From BuzzFeed News
by Aisha Gani
After Zohra Khaku started reading up on where the food she was eating was coming from, she embarked on a year-long culinary journey visiting 700 restaurants across the UK.
The upshot of her nationwide tour was that she quit her job in finance and started her own business, Halal Gems, a website and apps reviewing her favourite halal food haunts.
Four years on, the company is about to launch Street Eats, which she describes as the biggest halal street food festival in Britain, hosting 24 traders cooking up a variety of cuisines in Old Spitalfields market, east London.
Street Eats certainly isn’t the UK’s first halal food festival, but with a growing number of halal-conscious diners – the market is now worth £800 million – sharing 34-year-old Khaku’s desire for better-quality, more ethically sourced halal food, she feels the timing couldn’t be better for a well-curated event for bona fide foodies.
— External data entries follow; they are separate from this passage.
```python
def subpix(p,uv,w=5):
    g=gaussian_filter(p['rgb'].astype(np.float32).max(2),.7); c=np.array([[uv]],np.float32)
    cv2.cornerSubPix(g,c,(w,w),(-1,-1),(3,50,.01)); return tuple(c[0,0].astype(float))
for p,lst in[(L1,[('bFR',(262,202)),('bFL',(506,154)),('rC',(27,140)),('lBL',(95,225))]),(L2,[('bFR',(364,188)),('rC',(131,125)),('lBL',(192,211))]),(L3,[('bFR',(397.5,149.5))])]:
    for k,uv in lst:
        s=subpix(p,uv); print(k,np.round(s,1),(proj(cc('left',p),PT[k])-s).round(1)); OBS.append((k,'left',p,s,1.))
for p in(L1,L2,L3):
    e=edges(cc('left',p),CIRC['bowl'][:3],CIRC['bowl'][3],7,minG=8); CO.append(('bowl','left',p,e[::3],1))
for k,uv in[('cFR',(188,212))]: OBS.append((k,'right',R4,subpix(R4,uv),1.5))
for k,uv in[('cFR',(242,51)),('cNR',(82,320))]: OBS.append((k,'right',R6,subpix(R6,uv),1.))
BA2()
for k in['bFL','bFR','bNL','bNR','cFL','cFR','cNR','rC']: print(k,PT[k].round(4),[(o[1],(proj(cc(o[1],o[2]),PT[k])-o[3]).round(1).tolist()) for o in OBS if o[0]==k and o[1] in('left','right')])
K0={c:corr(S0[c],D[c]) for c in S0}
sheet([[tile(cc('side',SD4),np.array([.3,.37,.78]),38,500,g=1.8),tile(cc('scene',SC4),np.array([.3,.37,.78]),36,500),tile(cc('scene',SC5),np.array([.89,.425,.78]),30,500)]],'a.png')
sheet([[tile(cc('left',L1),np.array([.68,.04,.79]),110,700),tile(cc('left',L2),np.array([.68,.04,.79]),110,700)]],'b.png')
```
Unlike similar events that are more of a celebration of all things Muslim, with stalls selling Islamic books and accessories, the star of Khaku’s festival is the food itself. It is part of a boom in the alcohol-free halal dining scene, driven by image-conscious, young people with disposable incomes who want an Instagrammable menu that matches their tastes and values.
Khaku, who is expecting 60–90,000 people to come through the gates on Friday and Saturday, says she wants to help change the way people think about halal food, which means “permissable” and approved by Islamic laws.
Sitting in a café in the Victorian market hall sipping a flat white, Khaku tells BuzzFeed News that lack of creativity when it comes to halal dishes is a pet peeve. “When you go on an airline and you order a halal meal, it’s always curry,” she says. “And that really bugs me because, to be honest, I don’t like curry that much. And if I’m going to eat curry, I might as well eat the curry that’s at home because it’s great.”